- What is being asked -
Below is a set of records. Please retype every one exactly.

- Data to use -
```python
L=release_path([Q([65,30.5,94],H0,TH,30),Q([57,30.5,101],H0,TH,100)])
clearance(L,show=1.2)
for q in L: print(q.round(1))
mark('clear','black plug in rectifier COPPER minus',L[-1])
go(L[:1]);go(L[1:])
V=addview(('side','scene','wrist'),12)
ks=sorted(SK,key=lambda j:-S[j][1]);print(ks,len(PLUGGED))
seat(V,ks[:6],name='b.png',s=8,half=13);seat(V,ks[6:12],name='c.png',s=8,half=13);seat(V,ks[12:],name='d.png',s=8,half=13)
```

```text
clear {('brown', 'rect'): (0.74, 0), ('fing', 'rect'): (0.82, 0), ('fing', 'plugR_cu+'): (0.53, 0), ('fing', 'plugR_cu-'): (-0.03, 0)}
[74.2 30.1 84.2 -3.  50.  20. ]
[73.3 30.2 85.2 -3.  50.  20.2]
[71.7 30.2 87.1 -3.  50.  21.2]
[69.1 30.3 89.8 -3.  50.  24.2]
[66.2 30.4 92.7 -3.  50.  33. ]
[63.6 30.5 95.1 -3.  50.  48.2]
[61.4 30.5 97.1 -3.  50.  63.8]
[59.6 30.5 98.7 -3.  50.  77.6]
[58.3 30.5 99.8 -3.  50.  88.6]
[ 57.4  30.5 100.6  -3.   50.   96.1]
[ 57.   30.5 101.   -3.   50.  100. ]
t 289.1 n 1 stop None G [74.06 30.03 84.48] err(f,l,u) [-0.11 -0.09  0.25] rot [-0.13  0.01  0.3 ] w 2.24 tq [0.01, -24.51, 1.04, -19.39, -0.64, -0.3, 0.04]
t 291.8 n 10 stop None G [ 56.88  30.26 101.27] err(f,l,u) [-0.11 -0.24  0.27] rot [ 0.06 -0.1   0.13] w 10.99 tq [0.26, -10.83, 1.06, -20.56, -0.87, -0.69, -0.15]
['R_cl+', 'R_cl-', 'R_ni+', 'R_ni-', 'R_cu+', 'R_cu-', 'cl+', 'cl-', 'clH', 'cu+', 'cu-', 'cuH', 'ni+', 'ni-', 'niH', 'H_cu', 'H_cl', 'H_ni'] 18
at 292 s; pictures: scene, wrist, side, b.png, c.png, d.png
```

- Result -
```python
L=release_path([Q([65,30.5,94],H0,TH,30),Q([57,30.5,101],H0,TH,100)])
clearance(L,show=1.2)
for q in L: print(q.round(1))
mark('clear','black plug in rectifier COPPER minus',L[-1])
go(L[:1]);go(L[1:])
V=addview(('side','scene','wrist'),12)
ks=sorted(SK,key=lambda j:-S[j][1]);print(ks,len(PLUGGED))
seat(V,ks[:6],name='b.png',s=8,half=13);seat(V,ks[6:12],name='c.png',s=8,half=13);seat(V,ks[12:],name='d.png',s=8,half=13)
```

```text
clear {('brown', 'rect'): (0.74, 0), ('fing', 'rect'): (0.82, 0), ('fing', 'plugR_cu+'): (0.53, 0), ('fing', 'plugR_cu-'): (-0.03, 0)}
[74.2 30.1 84.2 -3.  50.  20. ]
[73.3 30.2 85.2 -3.  50.  20.2]
[71.7 30.2 87.1 -3.  50.  21.2]
[69.1 30.3 89.8 -3.  50.  24.2]
[66.2 30.4 92.7 -3.  50.  33. ]
[63.6 30.5 95.1 -3.  50.  48.2]
[61.4 30.5 97.1 -3.  50.  63.8]
[59.6 30.5 98.7 -3.  50.  77.6]
[58.3 30.5 99.8 -3.  50.  88.6]
[ 57.4  30.5 100.6  -3.   50.   96.1]
[ 57.   30.5 101.   -3.   50.  100. ]
t 289.1 n 1 stop None G [74.06 30.03 84.48] err(f,l,u) [-0.11 -0.09  0.25] rot [-0.13  0.01  0.3 ] w 2.24 tq [0.01, -24.51, 1.04, -19.39, -0.64, -0.3, 0.04]
t 291.8 n 10 stop None G [ 56.88  30.26 101.27] err(f,l,u) [-0.11 -0.24  0.27] rot [ 0.06 -0.1   0.13] w 10.99 tq [0.26, -10.83, 1.06, -20.56, -0.87, -0.69, -0.15]
['R_cl+', 'R_cl-', 'R_ni+', 'R_ni-', 'R_cu+', 'R_cu-', 'cl+', 'cl-', 'clH', 'cu+', 'cu-', 'cuH', 'ni+', 'ni-', 'niH', 'H_cu', 'H_cl', 'H_ni'] 18
at 292 s; pictures: scene, wrist, side, b.png, c.png, d.png
```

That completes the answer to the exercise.